コミュニケーションサービス「Discord」を運営するDiscord社は現地時間5月3日、ユーザー名の仕様変更について発表した。現在のユーザー名に付随される識別タグ(4ケタの数字)が今後削除されるなど、さまざまな変更が予定されている。
今回の仕様変更後、Discordユーザーの名前は「表示名(display name)」と「ユーザー名(username)」に細分化される。「表示名」は他人から見た自分の名前となる。使用できる文字の制限が少なく、特殊文字や絵文字、記号なども使用できるとのこと。変更制限はなく、1分ごとに違う表示名に変更することもできるそうだ。
「ユーザー名」については識別タグが削除され、使用可能な文字は小文字・英数字、記号はアンダースコアとピリオドのみとなる。ユーザー名は最低2文字、最大32文字まで使用可能で、ピリオドを連続して使用することは出来ない。こちらは変更制限があり、1時間ごとに最大2回まで変更できるとのこと。
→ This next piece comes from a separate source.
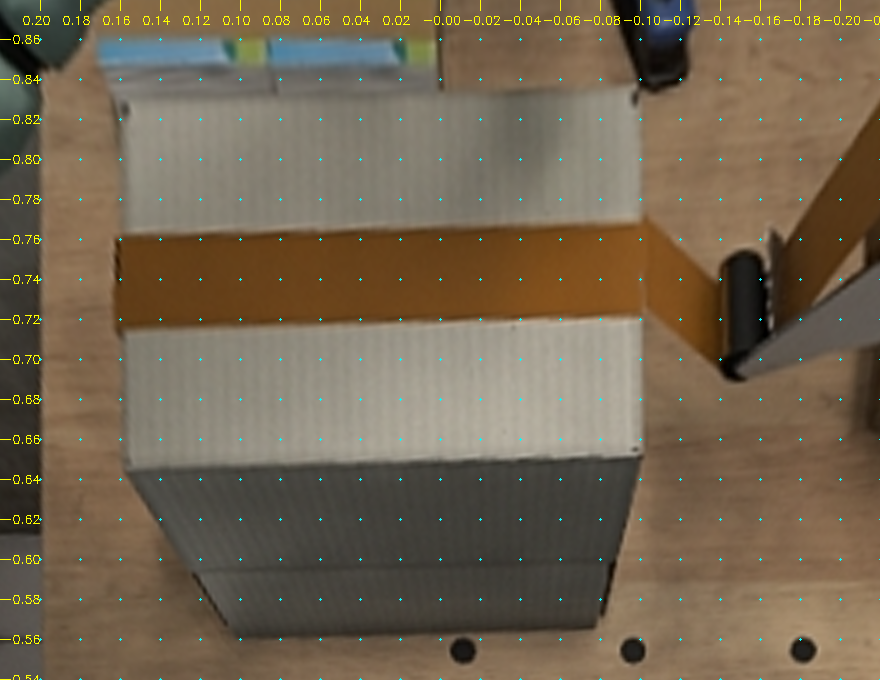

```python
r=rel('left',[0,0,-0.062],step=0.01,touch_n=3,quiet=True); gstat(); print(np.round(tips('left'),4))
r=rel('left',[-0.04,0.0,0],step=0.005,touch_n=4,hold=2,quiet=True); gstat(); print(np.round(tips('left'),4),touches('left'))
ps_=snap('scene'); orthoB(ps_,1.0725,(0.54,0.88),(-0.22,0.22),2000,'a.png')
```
識別タグの削除に伴い、他人が使用中のユーザー名とまったく同じ名前は使用できなくなる。そのため、Discordアカウントの登録期間が長いほど優先して新たなユーザー名を設定できるように案内がおこなわれるそうだ。なお新仕様の実装後、ユーザー名の変更はしばらく任意選択式になる。新仕様への移行は数ヶ月にかけておこなわれる予定で、最終的にすべてのユーザーに新仕様が適用されることになるそうだ。また、新仕様でのユーザー名は先述のとおり“早い者勝ち”なので、公式発表では可能になった時点でユーザー名を変更するよう推奨されている。
この仕様変更については公式発表のほか、DiscordのCTO(Chief Technical Officer)兼共同創業者Stanislav Vishnevskiy氏が解説している。同氏によれば、Discordの開発において最優先したのは従来のユーザー名の仕様だったそうだ。同氏は「この名前はすでに使われています」の画面をDiscordユーザーに遭遇してほしくなかったから、識別タグが実装されたと述べている。識別タグにより、同じ名前のユーザーが最大9999人まで存在できる従来のシステムはユーザー名登録の自由度が高いため、基本的には好きなユーザー名を設定できたわけだ。それでも今回の仕様変更に踏み切った理由について、同氏は同記事内で詳しく説明している。
Vishnevskiy氏の解説によれば、元々Discordにフレンドシステムはなく、ユーザー名を入力する必要がないため、大文字や小文字の区別も問題ではなかった。しかし、Discordのユーザー数が増加し、ユーザー名仕様のさまざまな問題点が浮かび上がった。この仕様変更をおこなった主な理由として、「Discord外でユーザー名を共有しようとする際、識別タグが分からない」「既に9999人が同じユーザー名を使用していたら、同じ名前が使えなくなる」「特殊記号や文字の大小の違いでフレンド登録しづらい」などの問題点が挙げられている。また同氏は、Discordでのフレンドリクエストの約半数は失敗しており、その原因の多くは識別タグの欠落や大文字・小文字の誤りによるものだと説明している。
しかし今回のDiscordの仕様変更の発表に対して、ユーザーからは消極的な意見も見られる。まず、Discordの従来の識別タグによるシステムは好きな名前を設定できるうえ、実用上でも役に立っているという意見だ。フレンドを追加するためには、識別タグまで含めたユーザー名が正しくなければならない。これは見方を変えればメリットでもある。ほかのSNSとは違い、比較的プライベートなスペースが確保できるからだ。特定ユーザーの検索がしづらいからこそ、見ず知らずの他人に絡まれる心配も少ないという意見も少なくない。
また今までDiscordではあまり問題とならなかった、詐欺やストーキング行為などの問題が増えるのではないかとの懸念も見られる。インフルエンサーのニセモノや、有名人の名前を先取り(キャンピング)する悪質ユーザーの蔓延を危惧する声もあがっている。
ユーザー名をシンプルなものにする今回のDiscordの変更は先述のVishnevskiy氏の説明のとおり、「検索しやすさ」「分かりやすさ」「管理しやすさ」などのメリットがあるだろう。一方で、ユーザーからはプライベート性の高い従来システムを支持する声が見られる。そうした指摘を受けて、新システムでの課題点が改善されていく可能性もありそうだ。いずれにせよユーザー名仕様の変更について、Discord社の今後の動向に注目したい。